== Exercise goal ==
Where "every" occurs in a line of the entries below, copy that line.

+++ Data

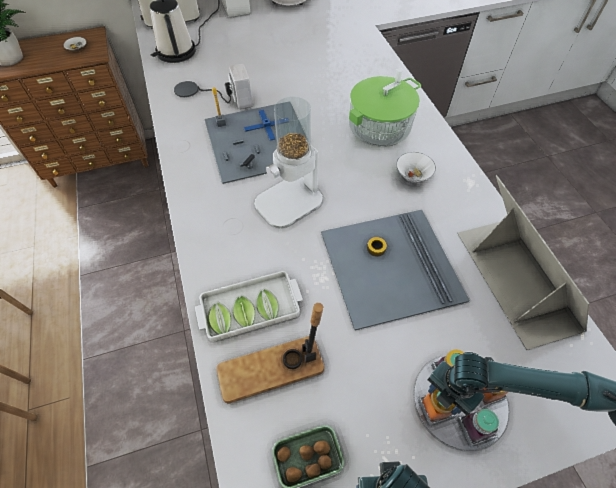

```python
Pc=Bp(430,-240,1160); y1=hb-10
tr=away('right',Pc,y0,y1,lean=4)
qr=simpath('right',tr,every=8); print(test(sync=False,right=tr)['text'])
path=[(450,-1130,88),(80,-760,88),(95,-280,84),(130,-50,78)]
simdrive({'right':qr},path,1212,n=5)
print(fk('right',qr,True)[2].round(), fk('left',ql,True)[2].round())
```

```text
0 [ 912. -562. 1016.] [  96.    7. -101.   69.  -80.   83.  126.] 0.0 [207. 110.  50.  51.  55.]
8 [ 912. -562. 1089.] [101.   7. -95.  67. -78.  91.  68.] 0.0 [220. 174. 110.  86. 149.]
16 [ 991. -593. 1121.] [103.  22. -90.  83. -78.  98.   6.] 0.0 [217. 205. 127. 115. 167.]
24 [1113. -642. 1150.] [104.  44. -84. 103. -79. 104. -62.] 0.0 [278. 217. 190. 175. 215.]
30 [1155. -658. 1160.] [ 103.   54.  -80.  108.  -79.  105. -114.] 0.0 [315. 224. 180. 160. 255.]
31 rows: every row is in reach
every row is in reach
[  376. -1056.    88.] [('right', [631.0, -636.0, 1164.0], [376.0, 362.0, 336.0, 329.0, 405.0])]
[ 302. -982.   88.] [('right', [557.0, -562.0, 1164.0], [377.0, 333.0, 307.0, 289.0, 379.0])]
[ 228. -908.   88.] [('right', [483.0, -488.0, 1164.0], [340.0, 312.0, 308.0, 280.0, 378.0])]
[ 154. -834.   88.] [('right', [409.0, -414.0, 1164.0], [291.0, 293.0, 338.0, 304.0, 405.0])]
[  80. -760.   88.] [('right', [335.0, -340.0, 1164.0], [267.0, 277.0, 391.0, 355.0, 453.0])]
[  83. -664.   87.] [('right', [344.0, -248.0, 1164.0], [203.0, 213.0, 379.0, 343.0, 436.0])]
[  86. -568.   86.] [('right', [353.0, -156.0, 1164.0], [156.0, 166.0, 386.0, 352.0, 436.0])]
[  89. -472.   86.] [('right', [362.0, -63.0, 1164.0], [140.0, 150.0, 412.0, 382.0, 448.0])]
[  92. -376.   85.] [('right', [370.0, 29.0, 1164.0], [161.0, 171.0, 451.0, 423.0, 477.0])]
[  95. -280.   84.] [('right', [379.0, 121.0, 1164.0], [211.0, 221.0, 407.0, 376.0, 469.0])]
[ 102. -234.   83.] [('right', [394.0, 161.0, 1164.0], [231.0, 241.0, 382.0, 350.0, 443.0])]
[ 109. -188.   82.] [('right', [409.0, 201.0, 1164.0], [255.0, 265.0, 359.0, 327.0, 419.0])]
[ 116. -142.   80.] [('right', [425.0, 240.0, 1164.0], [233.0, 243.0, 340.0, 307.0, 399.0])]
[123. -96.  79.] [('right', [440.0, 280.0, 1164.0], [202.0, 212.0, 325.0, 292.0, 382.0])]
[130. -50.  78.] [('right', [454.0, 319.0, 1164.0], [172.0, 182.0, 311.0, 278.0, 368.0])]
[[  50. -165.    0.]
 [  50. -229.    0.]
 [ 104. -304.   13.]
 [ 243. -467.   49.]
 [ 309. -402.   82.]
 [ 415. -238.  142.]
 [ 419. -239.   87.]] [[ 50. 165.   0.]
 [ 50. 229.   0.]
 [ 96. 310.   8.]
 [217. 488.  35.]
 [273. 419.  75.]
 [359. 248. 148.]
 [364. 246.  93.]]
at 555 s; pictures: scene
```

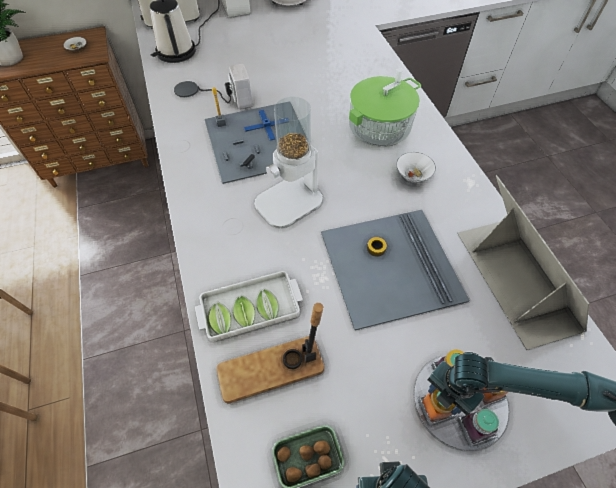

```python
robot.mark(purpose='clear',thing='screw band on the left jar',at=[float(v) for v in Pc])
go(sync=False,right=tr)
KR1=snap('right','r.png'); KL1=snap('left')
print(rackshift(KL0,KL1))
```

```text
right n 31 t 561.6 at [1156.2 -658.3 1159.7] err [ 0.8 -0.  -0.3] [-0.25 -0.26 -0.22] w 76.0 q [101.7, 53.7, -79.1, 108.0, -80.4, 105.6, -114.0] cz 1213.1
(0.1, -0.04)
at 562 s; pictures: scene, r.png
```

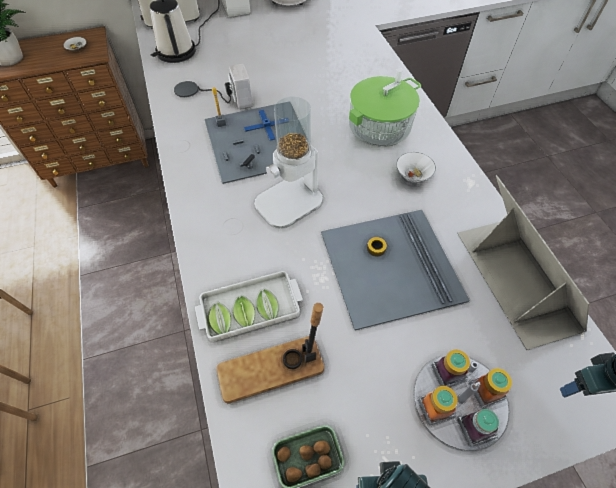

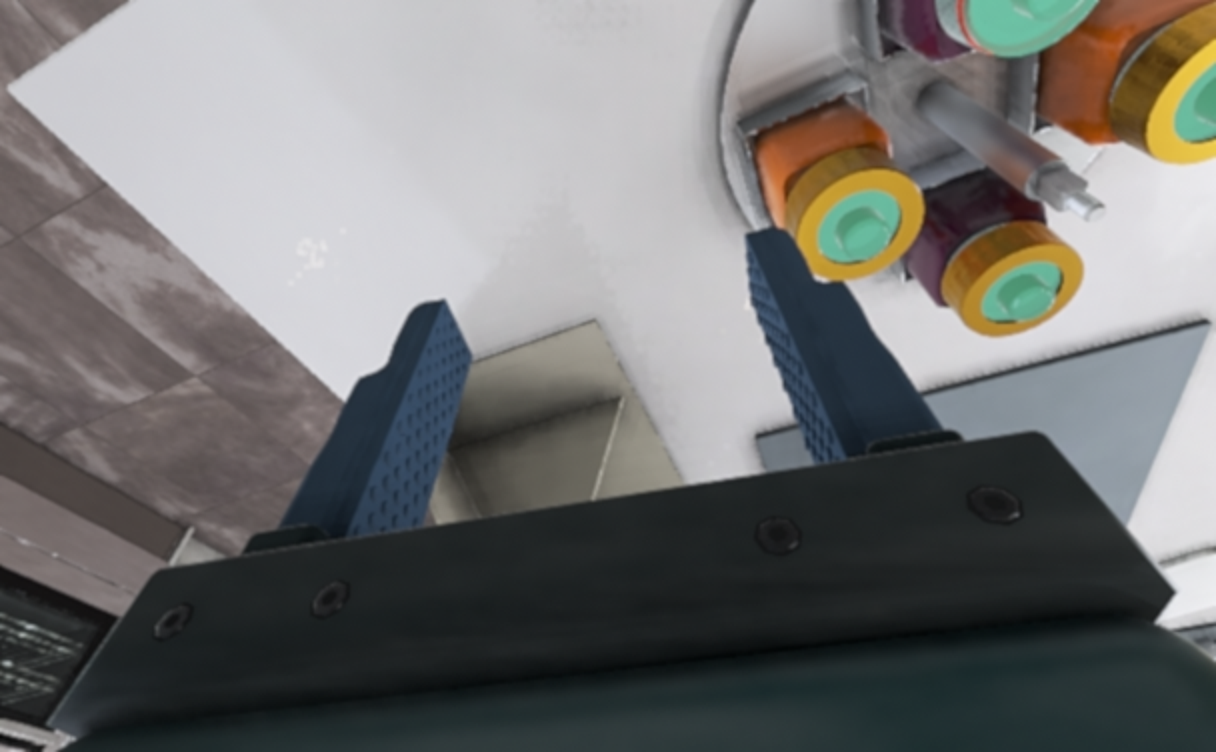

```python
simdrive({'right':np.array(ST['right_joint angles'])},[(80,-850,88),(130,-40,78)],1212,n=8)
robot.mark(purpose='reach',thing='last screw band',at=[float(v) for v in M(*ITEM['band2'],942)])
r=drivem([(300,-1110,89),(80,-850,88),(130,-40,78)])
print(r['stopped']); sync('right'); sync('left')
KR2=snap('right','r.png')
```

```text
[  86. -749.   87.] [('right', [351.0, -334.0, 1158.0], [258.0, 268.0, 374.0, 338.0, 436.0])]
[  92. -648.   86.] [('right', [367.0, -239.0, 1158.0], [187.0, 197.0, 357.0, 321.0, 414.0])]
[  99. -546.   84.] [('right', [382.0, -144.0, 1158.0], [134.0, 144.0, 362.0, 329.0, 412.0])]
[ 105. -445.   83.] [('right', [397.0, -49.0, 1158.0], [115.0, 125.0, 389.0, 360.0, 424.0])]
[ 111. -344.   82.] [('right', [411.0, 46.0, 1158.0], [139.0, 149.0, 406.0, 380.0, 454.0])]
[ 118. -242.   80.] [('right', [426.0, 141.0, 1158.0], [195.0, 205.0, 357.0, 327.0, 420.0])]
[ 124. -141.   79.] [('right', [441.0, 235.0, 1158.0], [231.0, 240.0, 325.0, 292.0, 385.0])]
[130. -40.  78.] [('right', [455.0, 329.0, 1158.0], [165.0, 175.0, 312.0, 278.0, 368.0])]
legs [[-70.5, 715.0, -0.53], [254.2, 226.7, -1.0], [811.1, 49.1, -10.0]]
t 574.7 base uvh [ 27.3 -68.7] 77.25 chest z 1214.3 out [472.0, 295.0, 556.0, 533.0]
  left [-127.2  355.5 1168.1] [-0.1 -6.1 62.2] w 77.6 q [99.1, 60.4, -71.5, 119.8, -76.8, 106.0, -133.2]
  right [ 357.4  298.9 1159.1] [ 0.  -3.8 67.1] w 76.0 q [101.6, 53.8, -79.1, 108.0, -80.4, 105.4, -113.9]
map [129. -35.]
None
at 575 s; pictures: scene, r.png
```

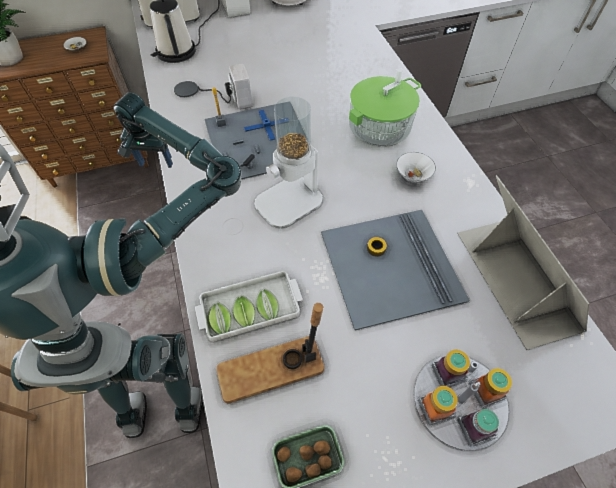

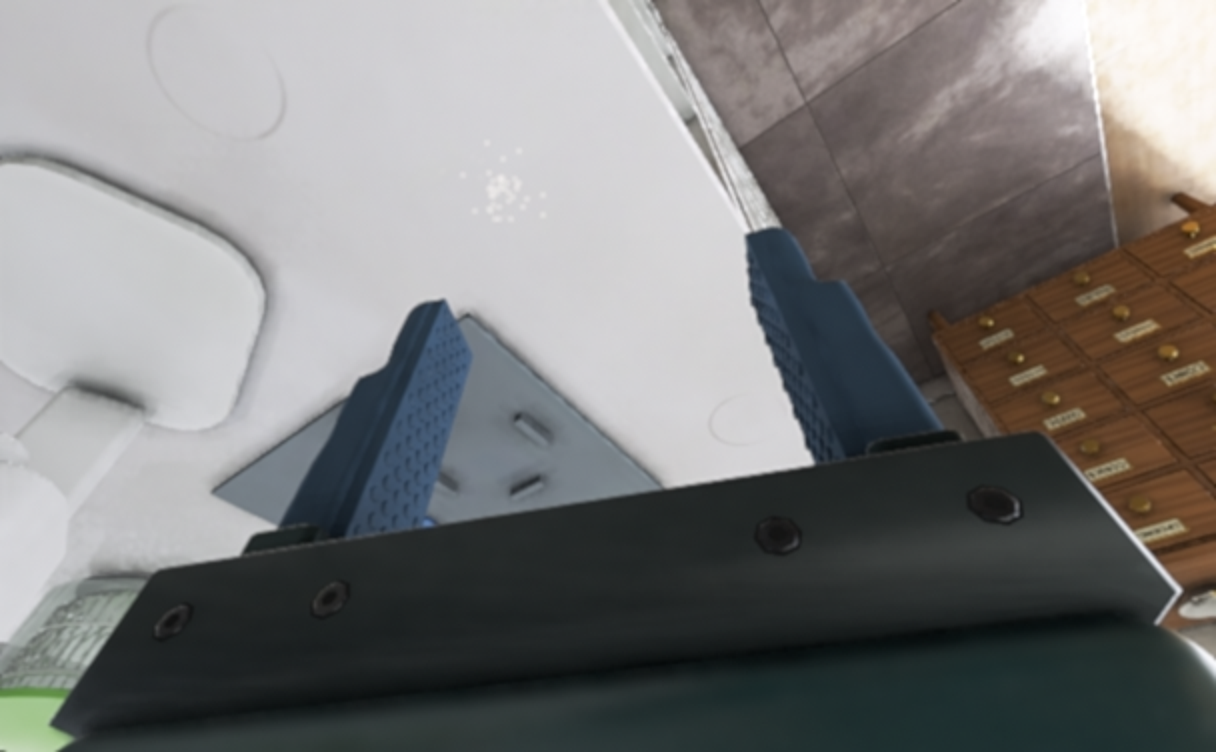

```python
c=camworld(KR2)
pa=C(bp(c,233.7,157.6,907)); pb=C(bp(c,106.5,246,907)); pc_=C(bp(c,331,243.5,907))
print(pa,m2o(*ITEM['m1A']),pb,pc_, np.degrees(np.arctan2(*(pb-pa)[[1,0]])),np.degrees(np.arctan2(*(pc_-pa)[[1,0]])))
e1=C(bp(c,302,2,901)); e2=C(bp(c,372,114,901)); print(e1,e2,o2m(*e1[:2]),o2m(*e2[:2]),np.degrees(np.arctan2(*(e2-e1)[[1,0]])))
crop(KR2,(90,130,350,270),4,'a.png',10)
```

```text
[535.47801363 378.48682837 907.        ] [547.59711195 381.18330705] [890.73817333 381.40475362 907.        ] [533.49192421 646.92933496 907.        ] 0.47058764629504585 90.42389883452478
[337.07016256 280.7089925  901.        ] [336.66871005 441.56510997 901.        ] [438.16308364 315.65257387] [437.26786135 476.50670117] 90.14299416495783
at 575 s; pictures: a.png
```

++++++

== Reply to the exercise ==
qr=simpath('right',tr,every=8); print(test(sync=False,right=tr)['text'])
31 rows: every row is in reach
every row is in reach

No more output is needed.